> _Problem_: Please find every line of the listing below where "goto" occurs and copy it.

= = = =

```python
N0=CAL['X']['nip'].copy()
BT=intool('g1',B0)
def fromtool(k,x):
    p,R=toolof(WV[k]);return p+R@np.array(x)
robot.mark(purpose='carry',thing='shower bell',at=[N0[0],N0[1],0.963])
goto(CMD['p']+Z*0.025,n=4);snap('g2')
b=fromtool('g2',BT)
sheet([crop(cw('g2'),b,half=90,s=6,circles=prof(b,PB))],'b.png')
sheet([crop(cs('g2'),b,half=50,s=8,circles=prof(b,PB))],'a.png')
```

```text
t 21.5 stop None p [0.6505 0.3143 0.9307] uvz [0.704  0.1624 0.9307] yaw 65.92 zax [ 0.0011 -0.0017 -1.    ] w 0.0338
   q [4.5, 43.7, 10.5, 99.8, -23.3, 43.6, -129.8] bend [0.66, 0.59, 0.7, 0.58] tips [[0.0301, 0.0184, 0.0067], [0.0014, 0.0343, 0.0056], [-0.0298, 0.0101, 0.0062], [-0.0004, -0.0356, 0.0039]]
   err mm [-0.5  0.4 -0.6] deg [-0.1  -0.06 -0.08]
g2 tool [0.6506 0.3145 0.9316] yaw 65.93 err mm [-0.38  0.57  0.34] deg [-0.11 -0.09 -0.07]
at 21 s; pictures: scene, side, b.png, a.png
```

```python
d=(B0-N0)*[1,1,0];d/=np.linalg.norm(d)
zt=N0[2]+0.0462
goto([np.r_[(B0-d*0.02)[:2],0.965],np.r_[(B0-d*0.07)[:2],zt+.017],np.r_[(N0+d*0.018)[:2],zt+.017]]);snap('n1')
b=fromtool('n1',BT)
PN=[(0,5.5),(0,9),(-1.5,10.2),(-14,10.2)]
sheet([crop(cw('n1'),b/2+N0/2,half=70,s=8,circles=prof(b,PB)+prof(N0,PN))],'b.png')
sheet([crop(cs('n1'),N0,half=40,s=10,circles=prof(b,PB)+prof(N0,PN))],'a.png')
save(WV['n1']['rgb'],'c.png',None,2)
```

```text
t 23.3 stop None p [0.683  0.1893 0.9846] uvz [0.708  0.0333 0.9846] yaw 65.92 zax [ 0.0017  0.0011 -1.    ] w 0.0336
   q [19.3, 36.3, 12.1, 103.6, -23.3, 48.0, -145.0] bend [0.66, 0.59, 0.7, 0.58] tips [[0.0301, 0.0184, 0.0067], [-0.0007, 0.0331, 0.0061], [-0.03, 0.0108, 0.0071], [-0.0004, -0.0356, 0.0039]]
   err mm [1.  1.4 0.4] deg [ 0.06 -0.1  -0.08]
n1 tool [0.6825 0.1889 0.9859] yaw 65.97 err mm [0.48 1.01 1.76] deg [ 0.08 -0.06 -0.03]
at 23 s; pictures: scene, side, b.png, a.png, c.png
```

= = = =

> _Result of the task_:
goto(CMD['p']+Z*0.025,n=4);snap('g2')
goto([np.r_[(B0-d*0.02)[:2],0.965],np.r_[(B0-d*0.07)[:2],zt+.017],np.r_[(N0+d*0.018)[:2],zt+.017]]);snap('n1')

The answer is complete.